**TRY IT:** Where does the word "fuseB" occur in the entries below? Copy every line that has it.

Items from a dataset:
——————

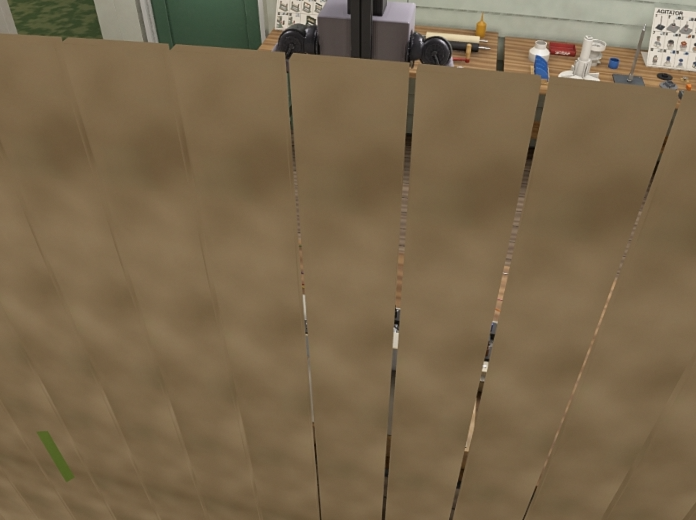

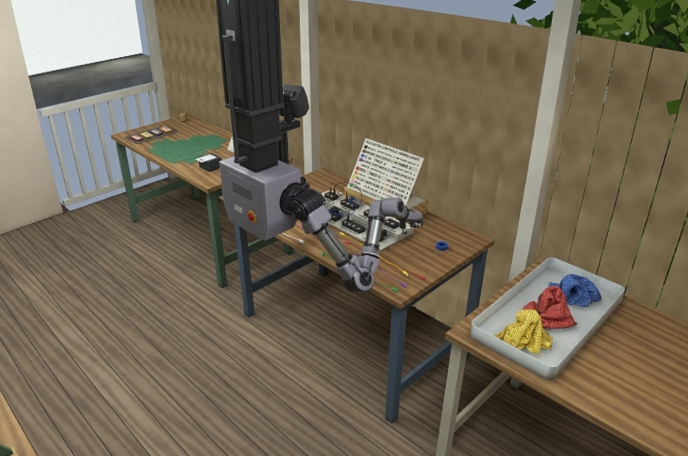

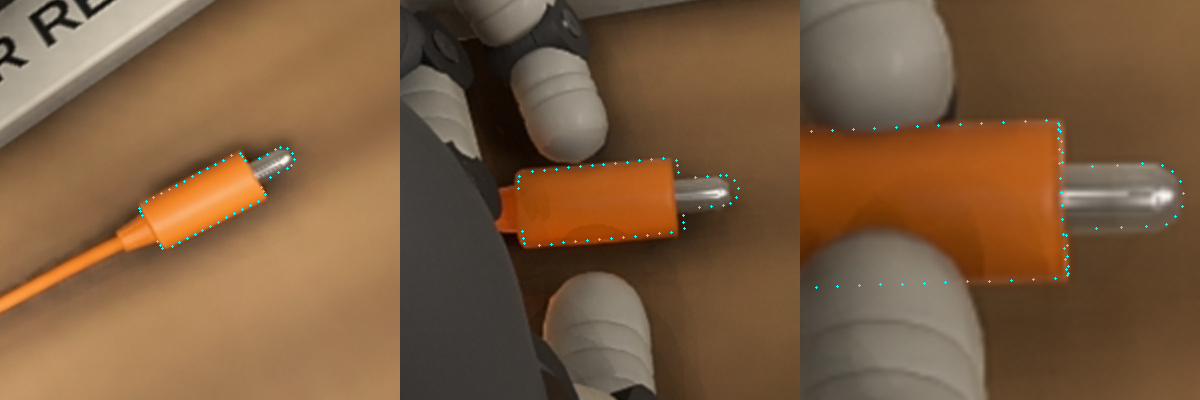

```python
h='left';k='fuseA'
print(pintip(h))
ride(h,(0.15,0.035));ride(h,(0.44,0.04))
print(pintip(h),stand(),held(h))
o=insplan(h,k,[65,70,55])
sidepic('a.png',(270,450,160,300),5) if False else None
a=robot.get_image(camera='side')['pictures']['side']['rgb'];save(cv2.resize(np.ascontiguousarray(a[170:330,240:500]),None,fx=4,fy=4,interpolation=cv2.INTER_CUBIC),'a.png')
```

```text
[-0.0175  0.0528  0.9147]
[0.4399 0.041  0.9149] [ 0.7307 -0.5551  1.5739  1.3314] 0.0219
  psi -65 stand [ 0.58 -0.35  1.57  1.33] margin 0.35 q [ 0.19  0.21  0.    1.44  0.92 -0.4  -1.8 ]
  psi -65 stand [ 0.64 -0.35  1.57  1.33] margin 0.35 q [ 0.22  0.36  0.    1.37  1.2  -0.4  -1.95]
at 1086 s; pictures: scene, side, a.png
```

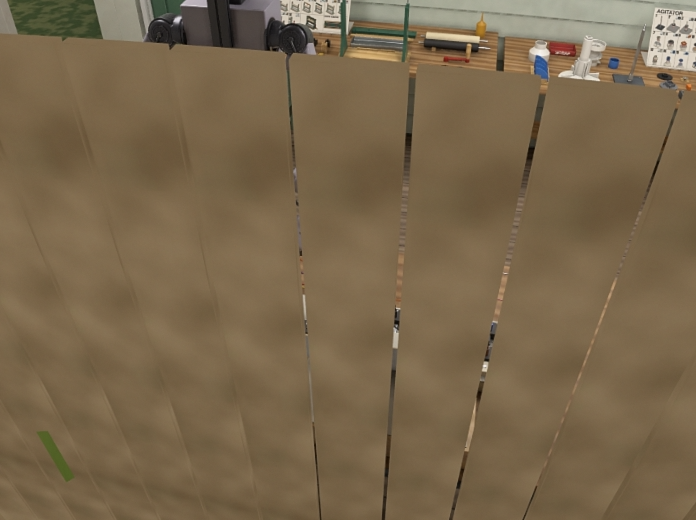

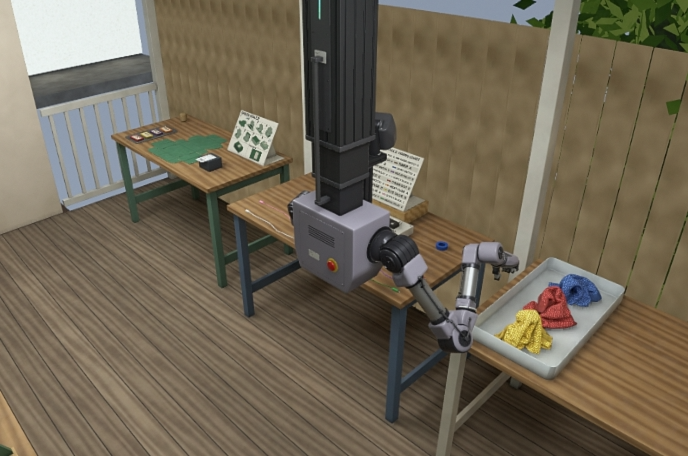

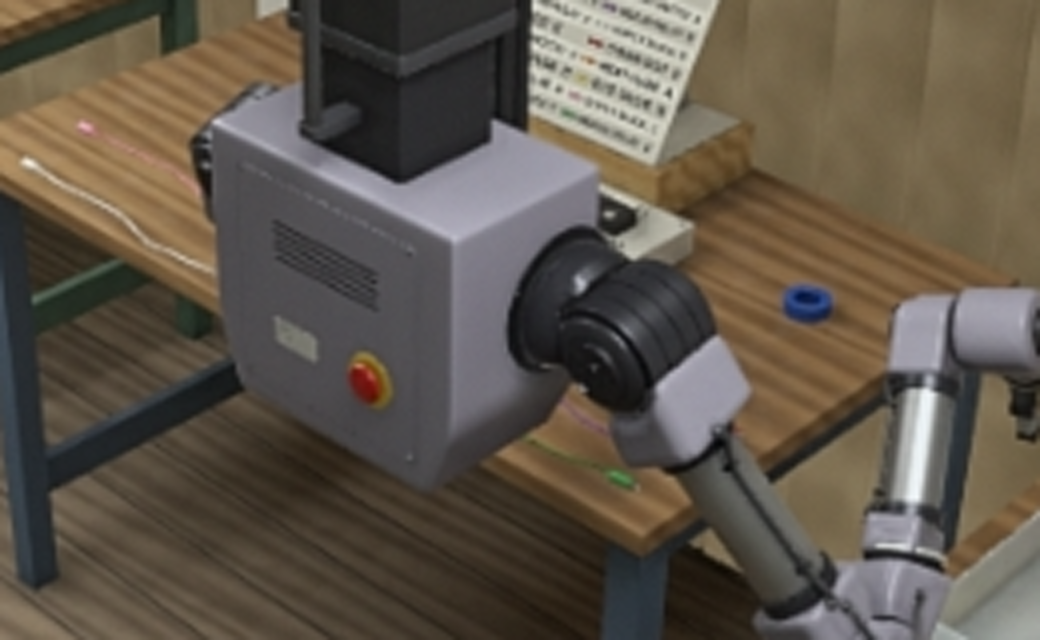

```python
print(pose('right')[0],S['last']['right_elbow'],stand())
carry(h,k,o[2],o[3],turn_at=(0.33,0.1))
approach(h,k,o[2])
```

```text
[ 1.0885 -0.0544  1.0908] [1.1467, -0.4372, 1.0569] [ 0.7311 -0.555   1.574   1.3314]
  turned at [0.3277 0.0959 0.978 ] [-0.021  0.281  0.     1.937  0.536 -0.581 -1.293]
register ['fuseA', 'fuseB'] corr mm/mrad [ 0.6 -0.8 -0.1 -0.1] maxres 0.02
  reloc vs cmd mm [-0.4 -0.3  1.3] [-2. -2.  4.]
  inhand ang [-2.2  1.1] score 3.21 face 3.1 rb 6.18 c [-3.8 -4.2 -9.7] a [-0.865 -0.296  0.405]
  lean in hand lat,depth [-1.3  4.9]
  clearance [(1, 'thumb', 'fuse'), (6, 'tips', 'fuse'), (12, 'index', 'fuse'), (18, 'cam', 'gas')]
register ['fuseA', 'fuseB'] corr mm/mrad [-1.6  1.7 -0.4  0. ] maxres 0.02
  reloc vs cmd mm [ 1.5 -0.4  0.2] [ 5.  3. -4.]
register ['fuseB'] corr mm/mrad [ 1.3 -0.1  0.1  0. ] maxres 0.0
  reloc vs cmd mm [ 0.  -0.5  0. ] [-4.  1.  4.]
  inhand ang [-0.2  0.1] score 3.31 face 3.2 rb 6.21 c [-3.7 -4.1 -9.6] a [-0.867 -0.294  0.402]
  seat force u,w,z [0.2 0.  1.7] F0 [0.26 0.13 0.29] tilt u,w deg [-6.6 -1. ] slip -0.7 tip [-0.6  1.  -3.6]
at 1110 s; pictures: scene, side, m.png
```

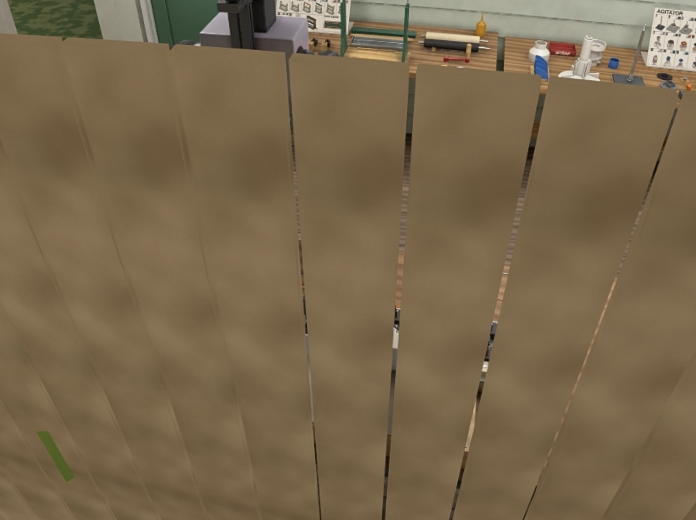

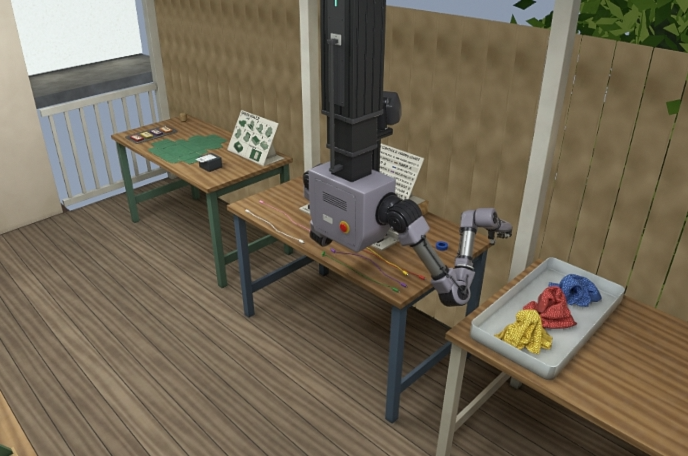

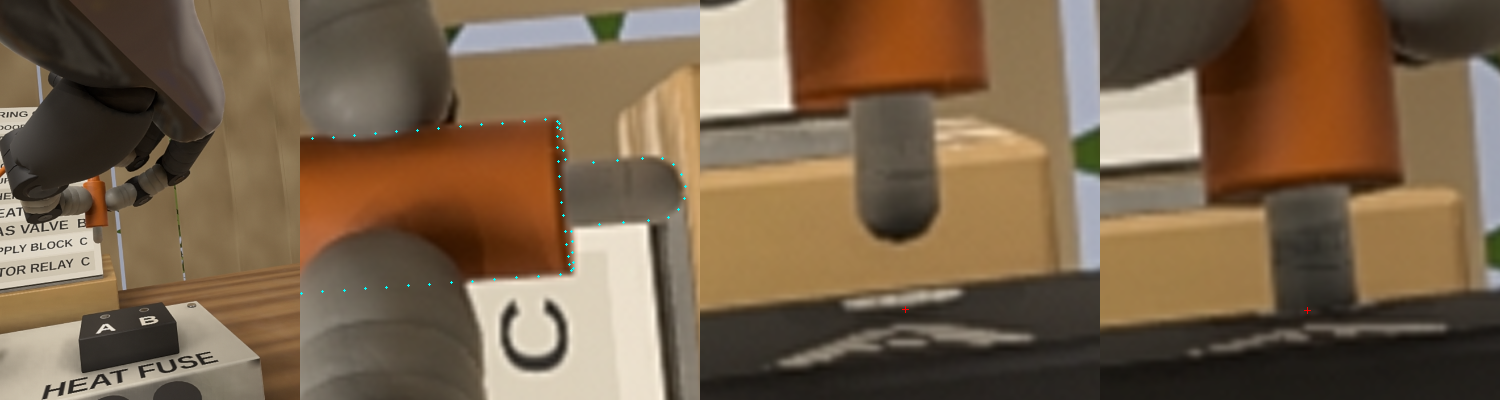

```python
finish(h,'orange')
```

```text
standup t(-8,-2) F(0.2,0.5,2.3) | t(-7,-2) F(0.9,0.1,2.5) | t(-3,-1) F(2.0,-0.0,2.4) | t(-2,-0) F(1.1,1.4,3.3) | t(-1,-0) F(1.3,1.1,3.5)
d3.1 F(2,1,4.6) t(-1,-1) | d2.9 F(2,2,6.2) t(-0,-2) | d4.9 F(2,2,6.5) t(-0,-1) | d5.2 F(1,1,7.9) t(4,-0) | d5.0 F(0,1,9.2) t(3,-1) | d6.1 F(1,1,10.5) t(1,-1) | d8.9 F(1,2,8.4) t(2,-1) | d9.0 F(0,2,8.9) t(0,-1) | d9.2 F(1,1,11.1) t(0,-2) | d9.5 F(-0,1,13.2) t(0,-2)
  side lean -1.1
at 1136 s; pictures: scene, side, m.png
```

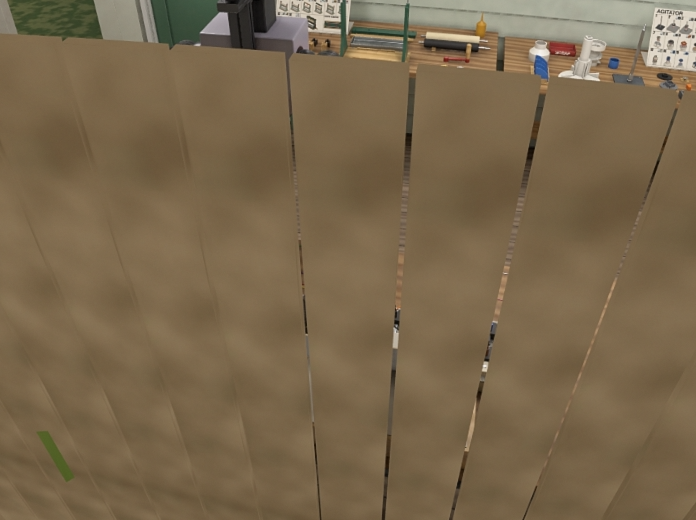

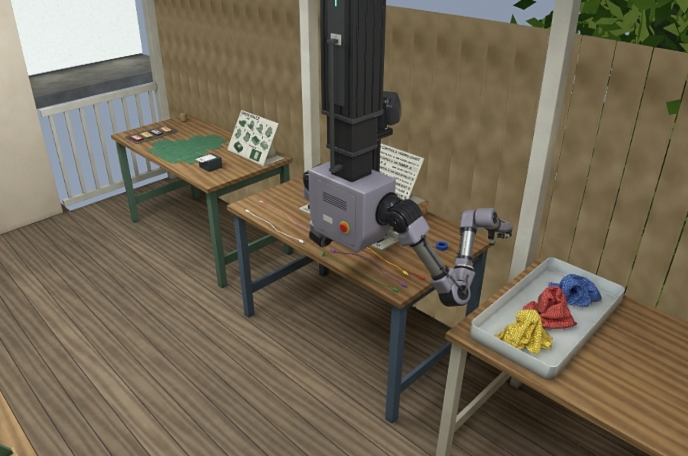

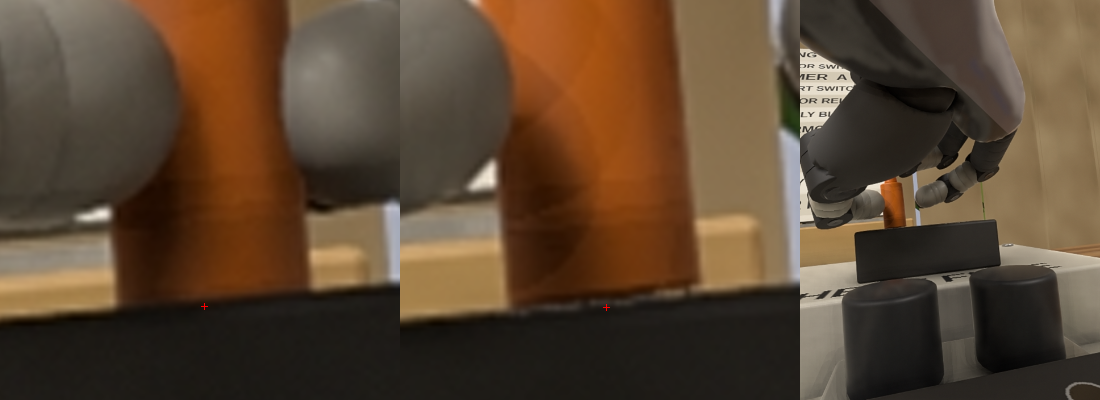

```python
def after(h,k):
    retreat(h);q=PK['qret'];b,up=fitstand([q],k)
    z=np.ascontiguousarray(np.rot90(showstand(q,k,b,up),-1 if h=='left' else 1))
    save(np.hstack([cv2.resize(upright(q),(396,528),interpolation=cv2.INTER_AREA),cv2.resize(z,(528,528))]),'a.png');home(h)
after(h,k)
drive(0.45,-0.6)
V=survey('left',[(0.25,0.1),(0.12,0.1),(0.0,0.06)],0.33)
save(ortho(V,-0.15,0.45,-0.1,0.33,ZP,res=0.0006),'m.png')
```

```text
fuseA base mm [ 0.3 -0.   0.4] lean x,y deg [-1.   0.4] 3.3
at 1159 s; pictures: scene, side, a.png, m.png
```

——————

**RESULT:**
register ['fuseA', 'fuseB'] corr mm/mrad [ 0.6 -0.8 -0.1 -0.1] maxres 0.02
register ['fuseA', 'fuseB'] corr mm/mrad [-1.6  1.7 -0.4  0. ] maxres 0.02
register ['fuseB'] corr mm/mrad [ 1.3 -0.1  0.1  0. ] maxres 0.0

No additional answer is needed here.